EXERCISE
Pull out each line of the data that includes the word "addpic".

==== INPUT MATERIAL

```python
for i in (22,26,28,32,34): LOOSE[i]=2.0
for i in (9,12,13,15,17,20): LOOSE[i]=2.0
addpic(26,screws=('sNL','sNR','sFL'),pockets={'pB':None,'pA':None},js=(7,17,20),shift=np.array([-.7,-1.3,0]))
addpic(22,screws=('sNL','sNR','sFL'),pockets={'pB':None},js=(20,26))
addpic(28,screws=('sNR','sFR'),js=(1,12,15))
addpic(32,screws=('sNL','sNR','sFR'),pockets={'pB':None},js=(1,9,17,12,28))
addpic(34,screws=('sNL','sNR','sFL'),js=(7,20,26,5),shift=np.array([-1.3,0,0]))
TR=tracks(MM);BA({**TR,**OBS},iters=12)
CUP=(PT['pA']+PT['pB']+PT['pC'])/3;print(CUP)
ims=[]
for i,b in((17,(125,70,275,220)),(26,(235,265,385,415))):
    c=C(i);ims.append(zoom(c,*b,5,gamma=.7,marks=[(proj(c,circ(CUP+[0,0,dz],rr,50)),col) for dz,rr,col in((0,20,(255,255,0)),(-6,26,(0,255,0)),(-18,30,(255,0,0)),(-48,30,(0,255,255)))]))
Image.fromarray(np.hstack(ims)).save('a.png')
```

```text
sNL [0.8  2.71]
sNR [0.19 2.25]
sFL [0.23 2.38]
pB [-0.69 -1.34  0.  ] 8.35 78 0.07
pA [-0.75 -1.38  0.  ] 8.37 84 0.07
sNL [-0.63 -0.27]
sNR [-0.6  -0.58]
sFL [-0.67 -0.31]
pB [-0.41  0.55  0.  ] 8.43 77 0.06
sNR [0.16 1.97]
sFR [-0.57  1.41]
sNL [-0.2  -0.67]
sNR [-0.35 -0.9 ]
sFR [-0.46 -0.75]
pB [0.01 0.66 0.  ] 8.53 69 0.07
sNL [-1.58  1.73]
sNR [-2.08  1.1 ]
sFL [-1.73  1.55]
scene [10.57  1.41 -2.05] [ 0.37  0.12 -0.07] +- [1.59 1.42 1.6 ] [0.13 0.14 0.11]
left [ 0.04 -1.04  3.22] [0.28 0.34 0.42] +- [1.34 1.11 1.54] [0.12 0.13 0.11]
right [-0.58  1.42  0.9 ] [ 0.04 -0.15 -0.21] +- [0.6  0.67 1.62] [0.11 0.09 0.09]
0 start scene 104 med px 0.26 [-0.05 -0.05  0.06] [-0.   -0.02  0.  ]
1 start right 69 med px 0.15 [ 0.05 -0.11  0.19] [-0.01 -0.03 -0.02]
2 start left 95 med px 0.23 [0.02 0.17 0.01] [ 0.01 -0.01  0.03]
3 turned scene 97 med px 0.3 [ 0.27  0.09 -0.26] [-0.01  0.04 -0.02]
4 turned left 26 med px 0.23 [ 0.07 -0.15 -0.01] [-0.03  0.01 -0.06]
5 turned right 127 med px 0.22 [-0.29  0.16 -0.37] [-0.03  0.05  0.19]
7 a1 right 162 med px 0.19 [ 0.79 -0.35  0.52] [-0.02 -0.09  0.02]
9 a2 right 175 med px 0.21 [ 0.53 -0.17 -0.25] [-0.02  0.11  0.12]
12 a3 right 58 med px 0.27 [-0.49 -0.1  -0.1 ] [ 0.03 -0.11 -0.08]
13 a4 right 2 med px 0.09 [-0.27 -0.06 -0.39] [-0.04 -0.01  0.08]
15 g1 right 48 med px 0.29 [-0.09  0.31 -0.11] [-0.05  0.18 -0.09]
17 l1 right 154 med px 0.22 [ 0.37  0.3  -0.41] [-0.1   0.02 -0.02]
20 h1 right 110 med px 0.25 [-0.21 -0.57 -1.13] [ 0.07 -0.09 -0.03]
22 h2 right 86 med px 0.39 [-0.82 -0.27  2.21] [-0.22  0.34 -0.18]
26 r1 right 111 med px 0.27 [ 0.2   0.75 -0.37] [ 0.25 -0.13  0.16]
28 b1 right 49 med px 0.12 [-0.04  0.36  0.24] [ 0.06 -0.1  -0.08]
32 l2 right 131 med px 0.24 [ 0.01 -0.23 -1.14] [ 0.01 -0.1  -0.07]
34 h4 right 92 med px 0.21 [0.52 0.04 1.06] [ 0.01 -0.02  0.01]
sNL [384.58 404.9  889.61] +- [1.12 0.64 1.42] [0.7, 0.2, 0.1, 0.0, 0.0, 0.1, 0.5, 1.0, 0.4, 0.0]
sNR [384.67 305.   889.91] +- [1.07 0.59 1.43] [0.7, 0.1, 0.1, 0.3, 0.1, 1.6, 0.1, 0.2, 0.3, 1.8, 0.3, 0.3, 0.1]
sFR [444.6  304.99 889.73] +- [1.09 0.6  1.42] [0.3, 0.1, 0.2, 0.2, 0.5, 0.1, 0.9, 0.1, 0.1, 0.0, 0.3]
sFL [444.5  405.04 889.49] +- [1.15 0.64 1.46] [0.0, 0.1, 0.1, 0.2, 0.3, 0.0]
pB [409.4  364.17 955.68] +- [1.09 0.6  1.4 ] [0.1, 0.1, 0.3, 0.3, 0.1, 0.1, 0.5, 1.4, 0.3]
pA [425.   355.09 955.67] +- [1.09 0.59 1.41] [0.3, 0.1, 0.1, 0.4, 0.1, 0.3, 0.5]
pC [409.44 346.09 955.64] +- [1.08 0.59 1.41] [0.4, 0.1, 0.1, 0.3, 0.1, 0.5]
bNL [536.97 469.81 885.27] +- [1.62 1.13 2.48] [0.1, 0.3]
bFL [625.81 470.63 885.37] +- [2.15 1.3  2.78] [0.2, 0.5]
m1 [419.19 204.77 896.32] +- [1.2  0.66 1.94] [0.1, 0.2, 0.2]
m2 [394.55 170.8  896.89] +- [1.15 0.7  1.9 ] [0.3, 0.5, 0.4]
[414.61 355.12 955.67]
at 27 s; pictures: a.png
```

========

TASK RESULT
addpic(26,screws=('sNL','sNR','sFL'),pockets={'pB':None,'pA':None},js=(7,17,20),shift=np.array([-.7,-1.3,0]))
addpic(22,screws=('sNL','sNR','sFL'),pockets={'pB':None},js=(20,26))
addpic(28,screws=('sNR','sFR'),js=(1,12,15))
addpic(32,screws=('sNL','sNR','sFR'),pockets={'pB':None},js=(1,9,17,12,28))
addpic(34,screws=('sNL','sNR','sFL'),js=(7,20,26,5),shift=np.array([-1.3,0,0]))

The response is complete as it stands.